Obiliq or Kastriot (/sq/) or Obilić (Обилић, /sr/), is a town and municipality in Kosovo. According to the Kosovo Agency of Statistics (KAS) estimate from the 2024 census, there were 22,794 people residing in Obilic Municipality, with Kosovo Albanians constituting the majority of the population.

== Name ==

Prior to the Balkan Wars, the settlement was known as Globoderica (Глободерица).

Following the conflict, the settlement was incorporated into Serbia and renamed Obilić as part of the efforts to reunite Serbian lands in the early twentieth century when inhabited places within Kosovo were named after heroes from Serbian epic poetry.
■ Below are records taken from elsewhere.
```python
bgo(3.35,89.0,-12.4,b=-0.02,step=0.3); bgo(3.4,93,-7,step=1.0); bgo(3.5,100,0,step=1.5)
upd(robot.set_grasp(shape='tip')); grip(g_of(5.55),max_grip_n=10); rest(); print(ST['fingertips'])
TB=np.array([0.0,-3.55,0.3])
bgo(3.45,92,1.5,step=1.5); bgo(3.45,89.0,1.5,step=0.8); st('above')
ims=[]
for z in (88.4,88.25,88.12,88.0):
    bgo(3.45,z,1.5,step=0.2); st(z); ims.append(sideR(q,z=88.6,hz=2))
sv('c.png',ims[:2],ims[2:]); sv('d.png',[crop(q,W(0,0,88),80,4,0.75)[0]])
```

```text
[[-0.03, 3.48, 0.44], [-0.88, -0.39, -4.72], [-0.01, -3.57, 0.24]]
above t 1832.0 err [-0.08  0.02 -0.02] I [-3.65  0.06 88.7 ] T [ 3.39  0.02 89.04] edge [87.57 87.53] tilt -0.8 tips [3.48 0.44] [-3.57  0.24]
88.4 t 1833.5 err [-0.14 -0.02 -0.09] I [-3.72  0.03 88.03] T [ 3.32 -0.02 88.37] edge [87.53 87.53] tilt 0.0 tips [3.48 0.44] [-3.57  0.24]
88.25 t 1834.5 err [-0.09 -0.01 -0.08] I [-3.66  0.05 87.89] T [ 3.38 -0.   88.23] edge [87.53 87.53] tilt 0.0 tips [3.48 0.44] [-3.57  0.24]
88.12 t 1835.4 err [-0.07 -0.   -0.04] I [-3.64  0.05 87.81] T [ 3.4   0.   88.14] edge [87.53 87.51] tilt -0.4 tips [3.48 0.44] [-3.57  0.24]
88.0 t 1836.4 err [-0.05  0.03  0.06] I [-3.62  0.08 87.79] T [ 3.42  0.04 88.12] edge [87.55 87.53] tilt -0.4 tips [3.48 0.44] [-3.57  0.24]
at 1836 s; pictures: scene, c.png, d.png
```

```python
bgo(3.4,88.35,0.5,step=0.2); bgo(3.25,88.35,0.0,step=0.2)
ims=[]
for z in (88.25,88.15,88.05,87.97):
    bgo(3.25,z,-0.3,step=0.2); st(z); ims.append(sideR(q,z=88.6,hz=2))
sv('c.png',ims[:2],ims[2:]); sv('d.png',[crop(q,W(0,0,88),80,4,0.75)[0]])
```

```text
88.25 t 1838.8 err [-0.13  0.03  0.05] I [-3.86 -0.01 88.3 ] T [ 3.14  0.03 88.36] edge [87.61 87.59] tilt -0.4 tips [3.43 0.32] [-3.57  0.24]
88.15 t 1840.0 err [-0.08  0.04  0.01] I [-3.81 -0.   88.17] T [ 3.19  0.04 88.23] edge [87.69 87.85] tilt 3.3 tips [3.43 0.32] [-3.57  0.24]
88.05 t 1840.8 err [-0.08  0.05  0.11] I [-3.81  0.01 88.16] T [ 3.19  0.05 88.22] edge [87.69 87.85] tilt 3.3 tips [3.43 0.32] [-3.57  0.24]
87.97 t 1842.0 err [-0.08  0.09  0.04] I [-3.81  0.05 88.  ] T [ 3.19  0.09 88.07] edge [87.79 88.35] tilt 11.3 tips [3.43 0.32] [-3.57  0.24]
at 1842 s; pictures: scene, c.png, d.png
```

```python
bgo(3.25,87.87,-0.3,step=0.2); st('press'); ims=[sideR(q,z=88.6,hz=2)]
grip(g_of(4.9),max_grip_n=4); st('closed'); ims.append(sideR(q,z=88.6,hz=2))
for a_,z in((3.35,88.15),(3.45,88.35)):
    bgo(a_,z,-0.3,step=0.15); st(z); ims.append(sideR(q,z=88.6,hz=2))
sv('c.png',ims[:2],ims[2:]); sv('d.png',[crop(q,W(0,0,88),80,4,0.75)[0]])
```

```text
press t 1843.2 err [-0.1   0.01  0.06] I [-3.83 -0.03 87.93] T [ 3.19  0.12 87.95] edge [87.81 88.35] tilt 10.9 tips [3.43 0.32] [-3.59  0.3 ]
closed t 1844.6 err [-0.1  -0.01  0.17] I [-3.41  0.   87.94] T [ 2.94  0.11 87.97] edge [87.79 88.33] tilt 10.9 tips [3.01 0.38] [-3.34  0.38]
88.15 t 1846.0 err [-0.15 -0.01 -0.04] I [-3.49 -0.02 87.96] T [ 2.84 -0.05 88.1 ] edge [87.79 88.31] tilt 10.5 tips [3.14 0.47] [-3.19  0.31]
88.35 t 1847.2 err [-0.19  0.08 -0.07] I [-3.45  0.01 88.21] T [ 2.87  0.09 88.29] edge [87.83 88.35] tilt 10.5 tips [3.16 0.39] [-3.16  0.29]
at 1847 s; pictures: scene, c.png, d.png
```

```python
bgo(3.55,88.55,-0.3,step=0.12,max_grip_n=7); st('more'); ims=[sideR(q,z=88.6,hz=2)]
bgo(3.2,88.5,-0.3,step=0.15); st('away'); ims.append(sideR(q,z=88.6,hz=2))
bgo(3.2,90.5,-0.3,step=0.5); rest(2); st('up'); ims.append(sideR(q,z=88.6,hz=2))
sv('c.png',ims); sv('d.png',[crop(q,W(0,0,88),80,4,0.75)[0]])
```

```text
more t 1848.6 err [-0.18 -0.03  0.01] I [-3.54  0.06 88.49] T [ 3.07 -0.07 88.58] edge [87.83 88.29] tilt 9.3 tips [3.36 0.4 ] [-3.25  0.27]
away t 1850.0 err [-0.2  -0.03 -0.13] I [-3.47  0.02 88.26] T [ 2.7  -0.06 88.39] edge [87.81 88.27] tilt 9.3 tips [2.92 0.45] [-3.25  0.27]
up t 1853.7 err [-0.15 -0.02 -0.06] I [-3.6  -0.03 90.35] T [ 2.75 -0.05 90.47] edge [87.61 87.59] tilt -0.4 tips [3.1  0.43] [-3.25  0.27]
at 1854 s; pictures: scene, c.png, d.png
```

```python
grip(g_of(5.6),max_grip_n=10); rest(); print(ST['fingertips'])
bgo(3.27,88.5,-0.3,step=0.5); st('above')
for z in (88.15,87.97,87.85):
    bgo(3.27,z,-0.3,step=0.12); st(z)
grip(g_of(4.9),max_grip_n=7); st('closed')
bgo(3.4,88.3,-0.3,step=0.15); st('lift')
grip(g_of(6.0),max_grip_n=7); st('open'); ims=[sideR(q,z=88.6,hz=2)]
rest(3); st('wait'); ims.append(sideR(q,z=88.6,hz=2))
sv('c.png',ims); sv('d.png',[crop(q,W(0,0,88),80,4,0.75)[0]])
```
The placename Obilić refers to the Serbian national hero Miloš Obilić who killed the Ottoman Sultan Murad I at the Battle of Kosovo (1389).

In Albanian, the town is known as Obiliq (a transliteration of the Serbian name), while an alternative name (used by Albanians ) was coined by the Albanological Institute, Kastriot, after Albanian national hero Gjergj Kastrioti Skanderbeg (1405–1468).

== Geography ==
Situated on the edge of the Kosovo field, Obiliq municipality rests 10 km northwest of Pristina. It has a good geographical position and is bordered by five other municipalities which are Pristina, Fushë Kosova, Drenas, Vushtrri and Podujevë.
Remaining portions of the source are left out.